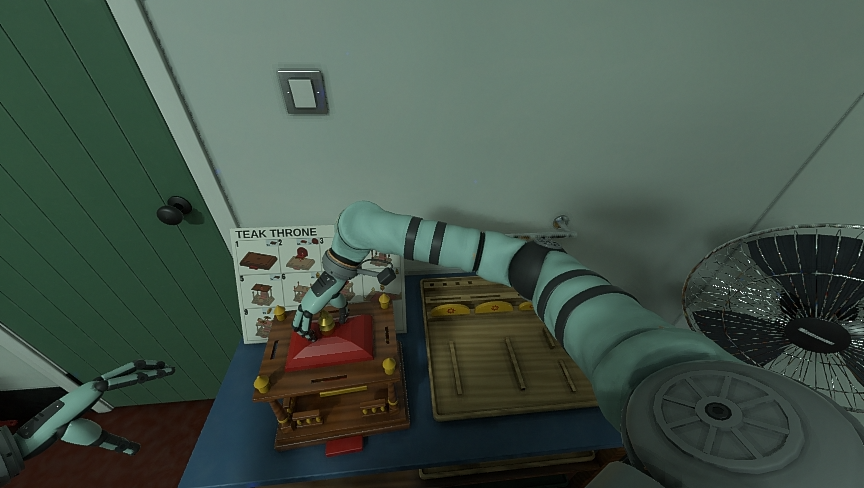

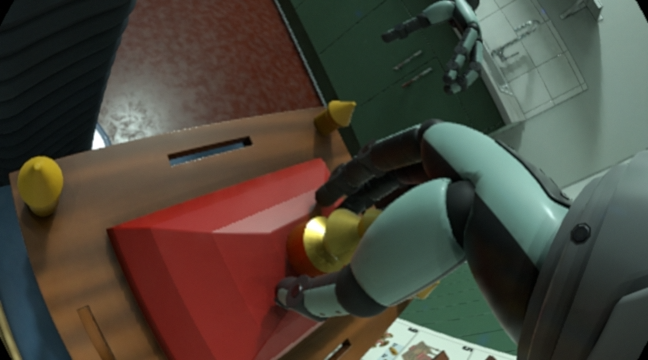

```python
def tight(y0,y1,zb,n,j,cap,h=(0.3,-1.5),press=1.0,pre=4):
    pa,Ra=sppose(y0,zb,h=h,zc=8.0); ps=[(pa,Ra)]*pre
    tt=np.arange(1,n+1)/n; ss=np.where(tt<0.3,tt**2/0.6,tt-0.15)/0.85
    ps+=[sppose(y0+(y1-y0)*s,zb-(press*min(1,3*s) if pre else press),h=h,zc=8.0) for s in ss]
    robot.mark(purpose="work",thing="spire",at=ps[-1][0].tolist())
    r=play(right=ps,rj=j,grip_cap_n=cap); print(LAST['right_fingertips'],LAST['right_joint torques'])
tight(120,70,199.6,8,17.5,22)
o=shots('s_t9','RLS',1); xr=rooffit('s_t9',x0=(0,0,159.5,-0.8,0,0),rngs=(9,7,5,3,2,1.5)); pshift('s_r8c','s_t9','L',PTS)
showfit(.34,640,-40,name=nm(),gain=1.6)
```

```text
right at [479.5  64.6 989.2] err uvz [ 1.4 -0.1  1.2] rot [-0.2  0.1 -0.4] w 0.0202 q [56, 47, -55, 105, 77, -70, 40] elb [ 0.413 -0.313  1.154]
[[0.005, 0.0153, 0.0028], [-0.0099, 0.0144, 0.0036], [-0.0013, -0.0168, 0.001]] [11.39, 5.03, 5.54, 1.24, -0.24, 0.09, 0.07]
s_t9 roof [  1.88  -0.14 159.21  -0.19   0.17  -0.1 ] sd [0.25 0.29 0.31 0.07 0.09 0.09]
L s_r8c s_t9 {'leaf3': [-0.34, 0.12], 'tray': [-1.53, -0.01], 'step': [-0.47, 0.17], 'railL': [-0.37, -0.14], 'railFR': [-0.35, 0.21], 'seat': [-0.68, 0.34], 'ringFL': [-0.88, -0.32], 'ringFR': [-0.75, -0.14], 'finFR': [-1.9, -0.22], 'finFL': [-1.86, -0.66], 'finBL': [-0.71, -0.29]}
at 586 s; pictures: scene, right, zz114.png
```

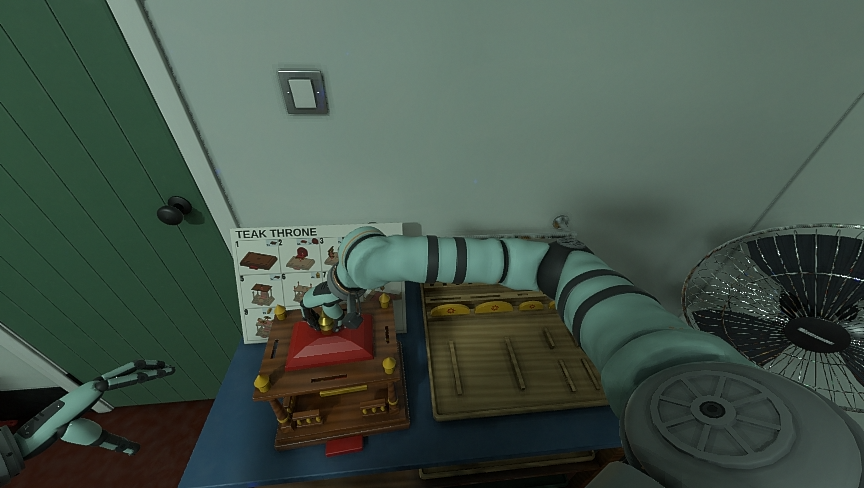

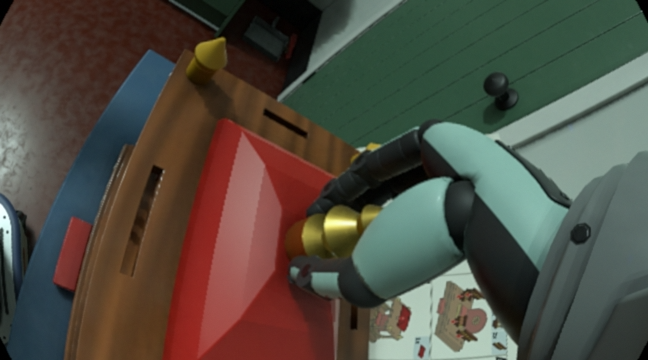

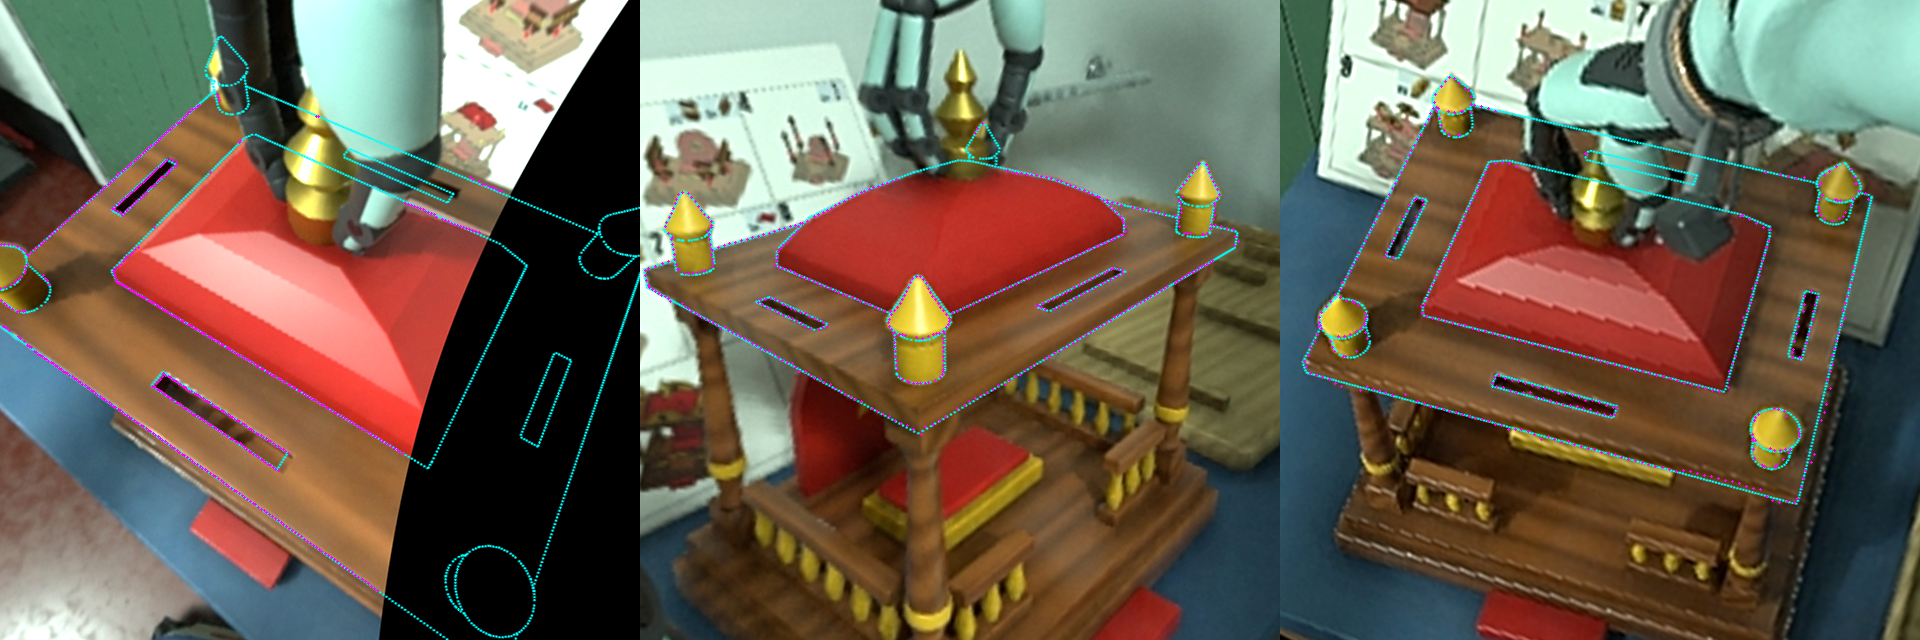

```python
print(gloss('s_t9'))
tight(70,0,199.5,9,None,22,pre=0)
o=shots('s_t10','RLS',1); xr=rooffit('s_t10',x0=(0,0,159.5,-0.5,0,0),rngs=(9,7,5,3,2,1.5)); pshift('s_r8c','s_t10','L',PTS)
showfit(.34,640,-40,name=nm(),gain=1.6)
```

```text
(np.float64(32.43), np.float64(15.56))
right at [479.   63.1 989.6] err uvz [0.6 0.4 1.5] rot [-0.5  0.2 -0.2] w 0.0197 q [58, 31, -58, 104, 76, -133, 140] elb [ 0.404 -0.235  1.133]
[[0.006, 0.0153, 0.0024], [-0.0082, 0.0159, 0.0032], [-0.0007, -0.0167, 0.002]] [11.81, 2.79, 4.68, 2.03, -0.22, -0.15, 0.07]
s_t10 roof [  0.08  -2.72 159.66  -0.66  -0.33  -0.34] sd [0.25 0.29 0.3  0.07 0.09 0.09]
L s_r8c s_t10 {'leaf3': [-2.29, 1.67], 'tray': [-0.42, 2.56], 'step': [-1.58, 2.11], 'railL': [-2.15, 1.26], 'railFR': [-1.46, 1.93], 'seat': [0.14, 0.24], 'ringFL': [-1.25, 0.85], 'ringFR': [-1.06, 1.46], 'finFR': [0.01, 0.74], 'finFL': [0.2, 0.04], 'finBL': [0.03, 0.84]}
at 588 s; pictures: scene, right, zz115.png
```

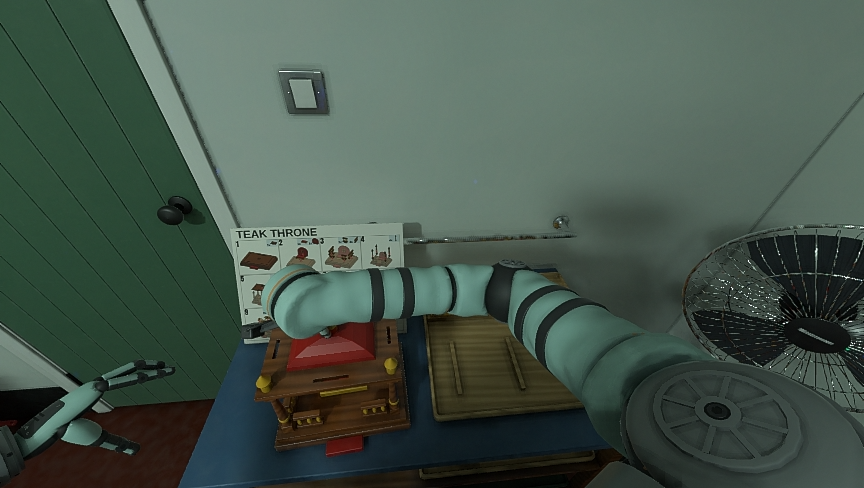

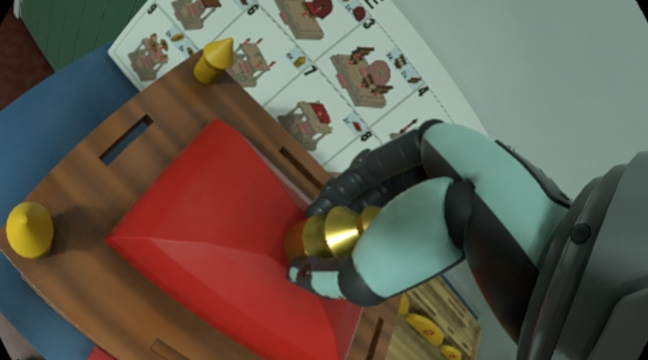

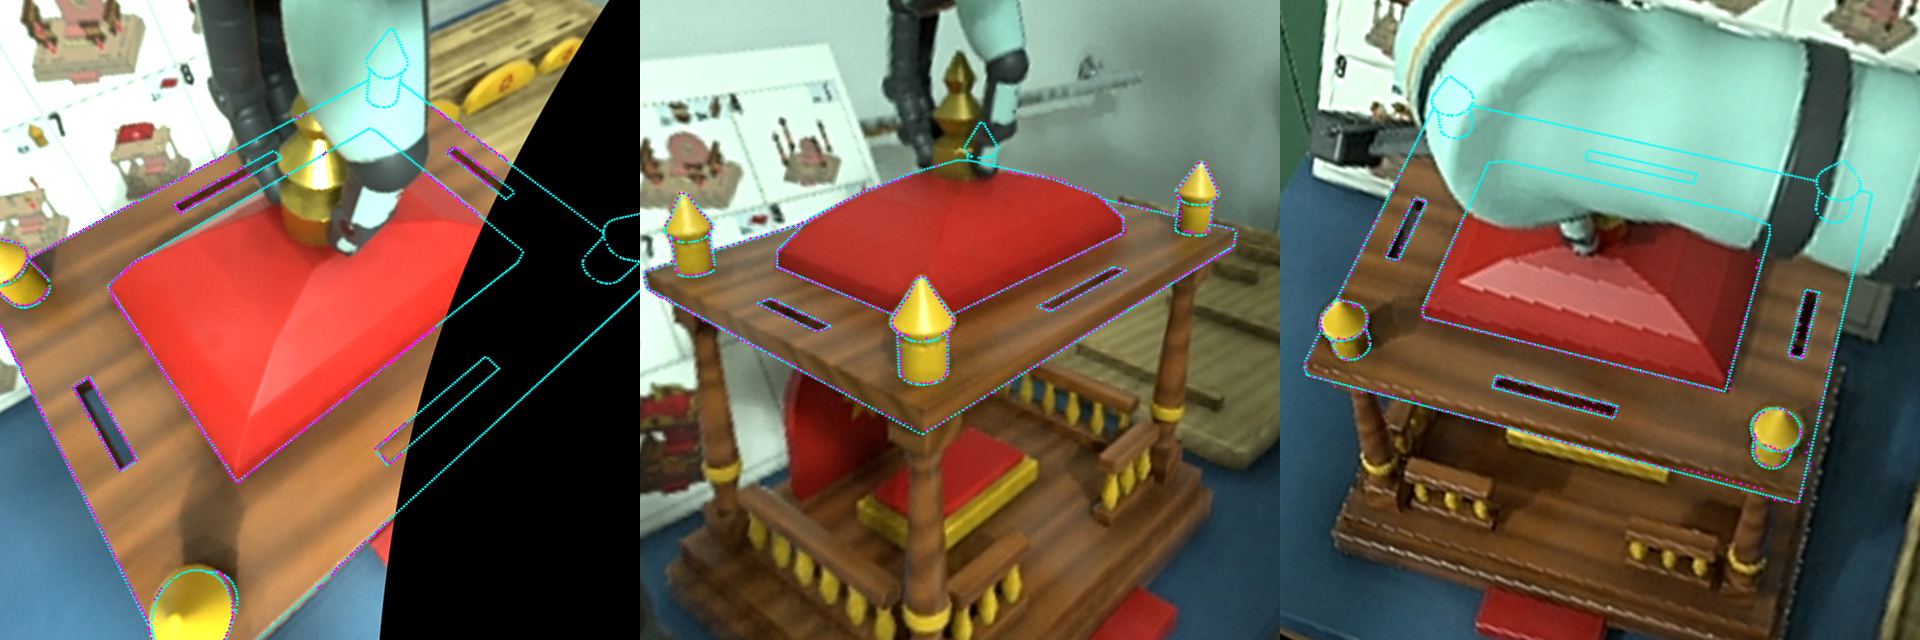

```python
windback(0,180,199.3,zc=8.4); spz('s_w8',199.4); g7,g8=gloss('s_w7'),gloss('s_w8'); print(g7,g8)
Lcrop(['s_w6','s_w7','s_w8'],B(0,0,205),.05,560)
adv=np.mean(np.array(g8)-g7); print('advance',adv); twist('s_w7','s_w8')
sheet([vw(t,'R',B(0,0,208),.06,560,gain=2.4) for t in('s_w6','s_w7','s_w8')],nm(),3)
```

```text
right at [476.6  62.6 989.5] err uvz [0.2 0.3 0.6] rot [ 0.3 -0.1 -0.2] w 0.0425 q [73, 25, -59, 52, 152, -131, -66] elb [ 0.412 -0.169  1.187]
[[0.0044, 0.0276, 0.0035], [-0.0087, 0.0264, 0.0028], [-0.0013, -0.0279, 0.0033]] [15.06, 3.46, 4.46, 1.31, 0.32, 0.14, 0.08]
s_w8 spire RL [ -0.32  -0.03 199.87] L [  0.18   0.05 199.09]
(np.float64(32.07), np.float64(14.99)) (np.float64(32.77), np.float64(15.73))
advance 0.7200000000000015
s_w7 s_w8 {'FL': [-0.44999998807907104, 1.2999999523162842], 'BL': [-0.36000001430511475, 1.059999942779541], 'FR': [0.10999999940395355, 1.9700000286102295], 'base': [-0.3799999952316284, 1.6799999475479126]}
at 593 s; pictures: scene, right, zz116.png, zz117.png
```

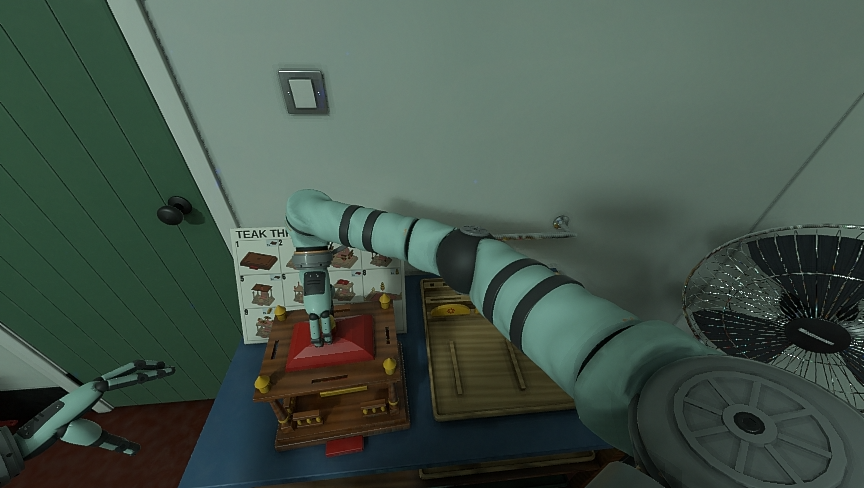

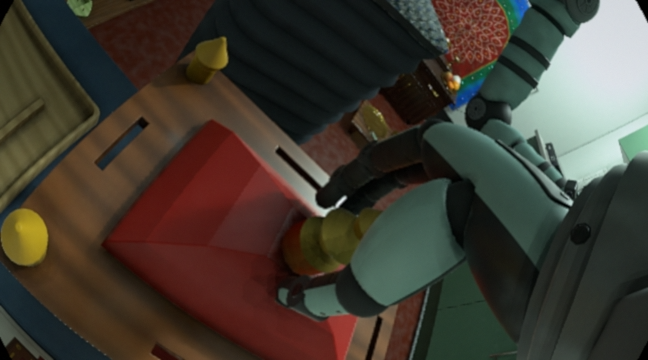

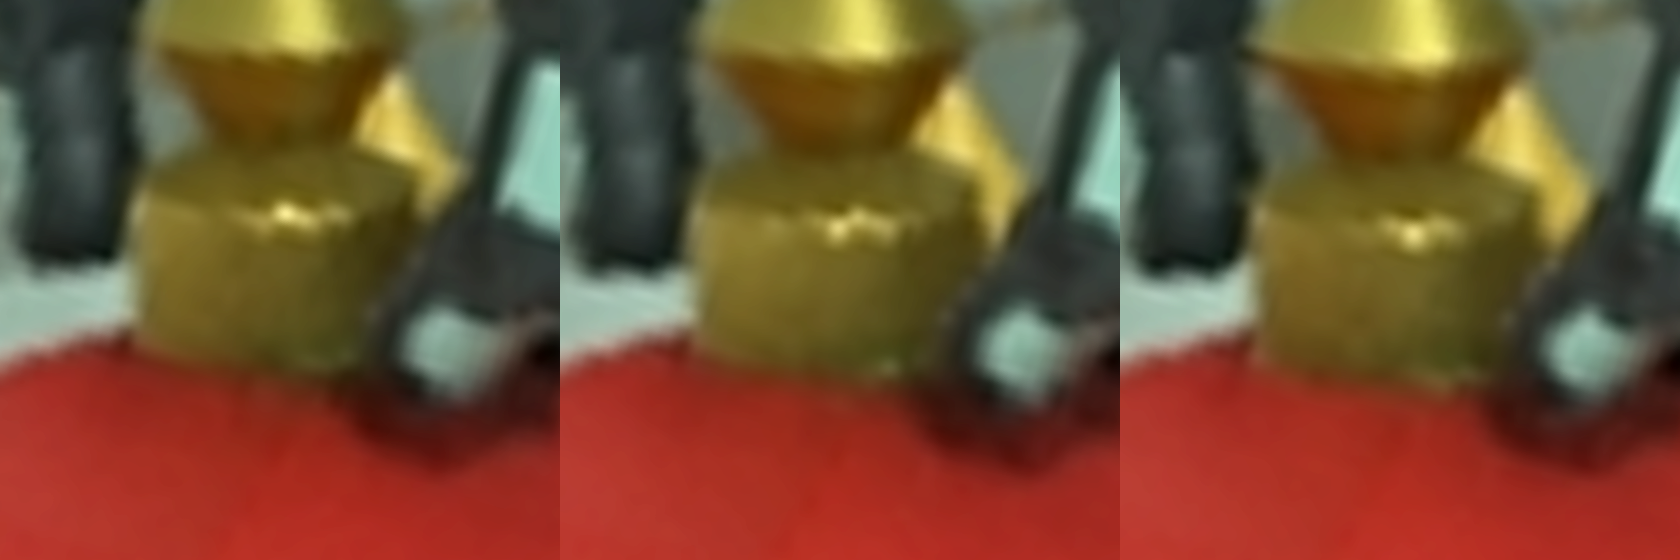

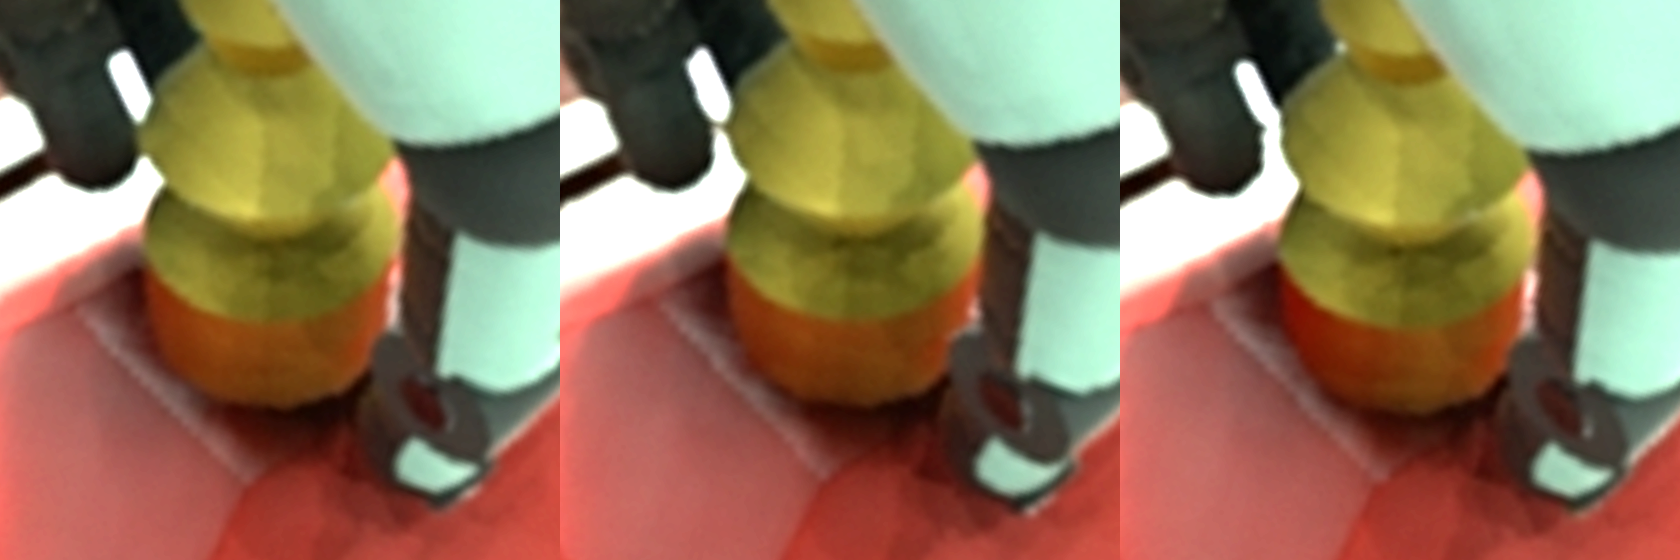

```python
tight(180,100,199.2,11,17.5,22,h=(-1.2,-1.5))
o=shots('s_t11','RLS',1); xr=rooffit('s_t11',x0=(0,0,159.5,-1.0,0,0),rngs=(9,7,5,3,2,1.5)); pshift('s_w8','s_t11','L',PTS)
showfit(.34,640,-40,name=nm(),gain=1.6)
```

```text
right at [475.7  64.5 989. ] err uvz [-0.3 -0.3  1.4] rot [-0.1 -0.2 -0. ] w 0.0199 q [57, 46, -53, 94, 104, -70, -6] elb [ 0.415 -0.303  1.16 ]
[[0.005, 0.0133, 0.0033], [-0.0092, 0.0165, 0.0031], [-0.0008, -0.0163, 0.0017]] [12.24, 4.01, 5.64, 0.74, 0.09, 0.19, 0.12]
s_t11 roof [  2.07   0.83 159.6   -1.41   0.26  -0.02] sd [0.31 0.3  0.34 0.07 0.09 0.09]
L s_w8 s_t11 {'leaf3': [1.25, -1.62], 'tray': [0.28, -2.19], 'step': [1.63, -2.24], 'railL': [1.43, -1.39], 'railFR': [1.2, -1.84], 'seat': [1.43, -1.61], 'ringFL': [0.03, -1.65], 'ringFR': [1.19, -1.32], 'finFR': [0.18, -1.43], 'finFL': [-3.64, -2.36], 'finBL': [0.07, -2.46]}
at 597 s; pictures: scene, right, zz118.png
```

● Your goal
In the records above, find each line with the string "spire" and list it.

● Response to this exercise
    robot.mark(purpose="work",thing="spire",at=ps[-1][0].tolist())
s_w8 spire RL [ -0.32  -0.03 199.87] L [  0.18   0.05 199.09]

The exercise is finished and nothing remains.